Wednesday, May 8, 2024

Quis custodiet ipsos custodes?¹

(Source)
Herb Moriarty and Rick Golden parked their van next to a stand of trees just north of the Foundation of Faith Worship Center. It was on King Street, they had a pretty good view of the Rod and Gun Club from where they sat, about a quarter of a mile away.

It was a standard surveillance van, packed with camera equipment, computers, and it also sported a parabolic dish antenna which could be extended from what looked like a sun roof. US-13 was fairly well traveled so they wouldn't be extending that during the day. They planned to visit the building in the wee hours of the morning to plant listening devices around the property.

If they had the time to gain entry into the biggest building, where they assumed any weapons and ammo would be stored, they'd plant pinhole cameras in there. Another team would join them in the morning. If needed, they could maintain surveillance around the clock, the van sported a small cot where one of them could sleep while the other monitored the equipment.

Calls of nature could be taken care of as well, if it was in the most primitive of manners. Resealable containers would suffice, though things could get pretty stinky after a couple of days. Hence the backup team.

Golden was scanning the place, which they had taken to calling "the Armory," hoping to see something, anything. But it was a Sunday afternoon and the place seemed deserted. Oh well, nobody said surveillance was exciting.

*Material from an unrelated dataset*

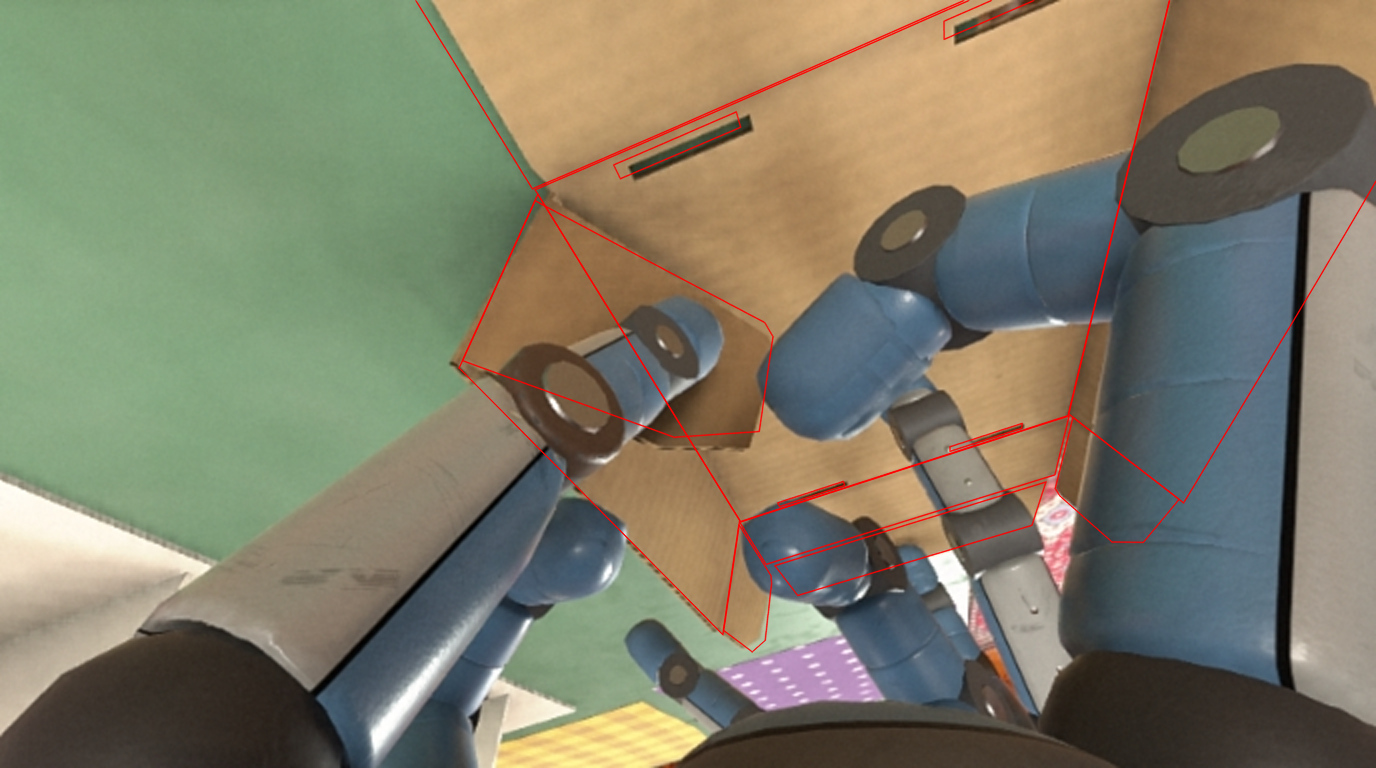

Willy Batchelor was near the roof in the interior of a maintenance shed, just south of the Club. They had cut a vision slit near the peak which was nearly invisible unless you knew exactly where to look. He had rigged a small video camera and was looking through its lens to the south of the Club.

Another man, Leroy Beardsley was north of the Club hidden by a thick stand of brush and trees. With his ghillie suit he was nearly invisible. He too had rigged a camera and was just waiting for something to look out of place. When he did, he'd point the camera in that direction and turn it on. It's signal ran by a thin wire back to the Club's main office. As did Batchelor's camera.

Both Batchelor and Beardsley had been in Special Operations when they had served in the military, Batchelor had been in the 75th Rangers, Beardsley in Marine Force Recon. Neither man was in as great a shape as they had been in their twenties, but they were still hard men. Both worked their own fields and Batchelor made a few bucks running fishing charters out into the Atlantic.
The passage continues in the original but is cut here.